The Bin Shabib & Associates three-member panel, assigned by NAF, was unpersuaded that complainant had proven common law trademark rights in the acronym BSA (under the first UDRP element), so it declined -- as unnecessary -- to make any findings on the second and third elements under the UDRP, namely, the "lack of legitimate interest" and "bad faith" elements. Despite making no findings on either of these two key elements, the panel held as follows:

Also, the Panel finds that Complainant knew or should have known that it was unable to prove that Respondent lacks rights or legitimate interests in the disputed domain name or that Respondent registered and is using the disputed domain name in bad faith. Based on the foregoing, the panel finds that reverse domain name hijacking has occurred. See NetDepositVerkaik v. Crownonlinemedia.com, D2001-1502 (WIPO Mar. 19, 2002) (“To establish reverse domain name hijacking, Respondent must show knowledge on the part of the complainant of the Respondent’s right or legitimate interest in the Domain Name and evidence of harassment or similar conduct by the Complainant in the fact of such knowledge.”); see also Labrada Bodybuilding Nutrition, Inc. v. Glisson, FA 250232 (Nat. Arb. Forum May 28, 2004) (finding that complainant engaged in reverse domain name hijacking where it used “the Policy as a tool to simply wrest the disputed domain name in spite of its knowledge that the Complainant was not entitled to that name and hence had no colorable claim under the Policy”) (emphasis added).

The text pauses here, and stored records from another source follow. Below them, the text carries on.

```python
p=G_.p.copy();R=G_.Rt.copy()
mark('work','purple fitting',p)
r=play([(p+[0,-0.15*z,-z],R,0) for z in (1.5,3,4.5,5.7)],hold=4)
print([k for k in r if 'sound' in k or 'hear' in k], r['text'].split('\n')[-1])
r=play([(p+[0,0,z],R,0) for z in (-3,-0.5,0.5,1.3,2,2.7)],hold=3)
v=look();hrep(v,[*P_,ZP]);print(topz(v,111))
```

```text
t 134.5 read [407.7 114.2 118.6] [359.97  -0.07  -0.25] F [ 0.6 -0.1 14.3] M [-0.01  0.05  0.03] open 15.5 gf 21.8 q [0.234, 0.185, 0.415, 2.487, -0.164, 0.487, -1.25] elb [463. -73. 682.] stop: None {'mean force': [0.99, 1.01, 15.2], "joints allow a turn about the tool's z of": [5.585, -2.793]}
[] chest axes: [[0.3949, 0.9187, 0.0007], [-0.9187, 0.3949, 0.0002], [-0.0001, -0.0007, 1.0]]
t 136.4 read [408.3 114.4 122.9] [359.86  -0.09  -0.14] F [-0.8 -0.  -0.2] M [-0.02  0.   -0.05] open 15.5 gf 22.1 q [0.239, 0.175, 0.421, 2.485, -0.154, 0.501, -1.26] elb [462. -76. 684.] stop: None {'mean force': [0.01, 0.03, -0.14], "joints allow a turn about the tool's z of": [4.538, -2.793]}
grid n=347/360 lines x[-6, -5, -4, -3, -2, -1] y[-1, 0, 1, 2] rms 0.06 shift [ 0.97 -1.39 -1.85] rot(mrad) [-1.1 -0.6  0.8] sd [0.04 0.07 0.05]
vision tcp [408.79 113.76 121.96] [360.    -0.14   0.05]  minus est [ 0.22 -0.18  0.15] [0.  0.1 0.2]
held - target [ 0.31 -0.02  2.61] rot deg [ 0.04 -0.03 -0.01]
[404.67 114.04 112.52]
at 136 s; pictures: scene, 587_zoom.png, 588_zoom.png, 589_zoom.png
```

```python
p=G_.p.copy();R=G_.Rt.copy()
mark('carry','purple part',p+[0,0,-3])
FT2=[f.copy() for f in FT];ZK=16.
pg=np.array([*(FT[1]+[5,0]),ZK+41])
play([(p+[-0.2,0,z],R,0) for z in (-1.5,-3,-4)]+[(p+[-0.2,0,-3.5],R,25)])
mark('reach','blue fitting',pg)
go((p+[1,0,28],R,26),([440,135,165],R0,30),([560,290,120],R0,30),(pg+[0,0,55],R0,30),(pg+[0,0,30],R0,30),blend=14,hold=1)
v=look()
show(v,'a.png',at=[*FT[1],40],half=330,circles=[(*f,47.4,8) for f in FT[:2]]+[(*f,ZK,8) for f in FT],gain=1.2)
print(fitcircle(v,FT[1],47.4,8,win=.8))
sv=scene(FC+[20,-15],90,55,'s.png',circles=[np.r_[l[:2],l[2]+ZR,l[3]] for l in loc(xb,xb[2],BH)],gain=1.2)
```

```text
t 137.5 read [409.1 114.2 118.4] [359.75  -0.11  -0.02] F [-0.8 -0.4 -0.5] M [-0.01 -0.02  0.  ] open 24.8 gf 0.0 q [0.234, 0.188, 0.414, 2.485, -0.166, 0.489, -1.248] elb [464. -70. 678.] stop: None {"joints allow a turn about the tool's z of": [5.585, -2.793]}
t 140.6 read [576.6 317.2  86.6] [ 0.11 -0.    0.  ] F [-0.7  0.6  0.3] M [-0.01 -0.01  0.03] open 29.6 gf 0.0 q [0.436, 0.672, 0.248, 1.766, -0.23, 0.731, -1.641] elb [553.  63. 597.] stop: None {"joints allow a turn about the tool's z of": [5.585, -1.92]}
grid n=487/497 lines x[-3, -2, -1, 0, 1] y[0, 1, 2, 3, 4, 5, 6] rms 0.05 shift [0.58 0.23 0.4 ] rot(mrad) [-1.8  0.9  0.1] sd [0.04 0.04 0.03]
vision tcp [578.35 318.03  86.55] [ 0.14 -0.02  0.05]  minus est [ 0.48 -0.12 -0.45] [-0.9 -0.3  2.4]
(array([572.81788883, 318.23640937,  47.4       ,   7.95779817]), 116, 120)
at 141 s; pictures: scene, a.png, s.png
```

A couple of curious points are worth discussion. First, putting aside for a moment the dubious "should have known" standard of bad faith, how can complainant be guilty of "bad faith" -- sufficient for hijacking -- in failing to appreciate that it had no chance of proving the very two elements for which the panel made no findings? Second, neither of the quoted parentheticals go far enough to support the quoted  "should have known" standard; instead, both speak only of actual knowledge.

As it turns out, however, there is some prior WIPO panel support for the "should have known" standard in finding "bad faith" sufficient for reverse domain name hijacking. Nevertheless, in each of these decisions, the panels made findings on all three UDRP elements before finding "bad faith" and ruling in favor of a claim for reverse domain name hijacking, see here, here, and here.

So, what do you think? Is the "should have known" standard defensible in reverse domain name hijacking decisions? If not, what about gross negligence? How about reckless disregard? What is the appropriate level of culpability? Does it even matter, or is a hijacking finding "of little import" to most complainants?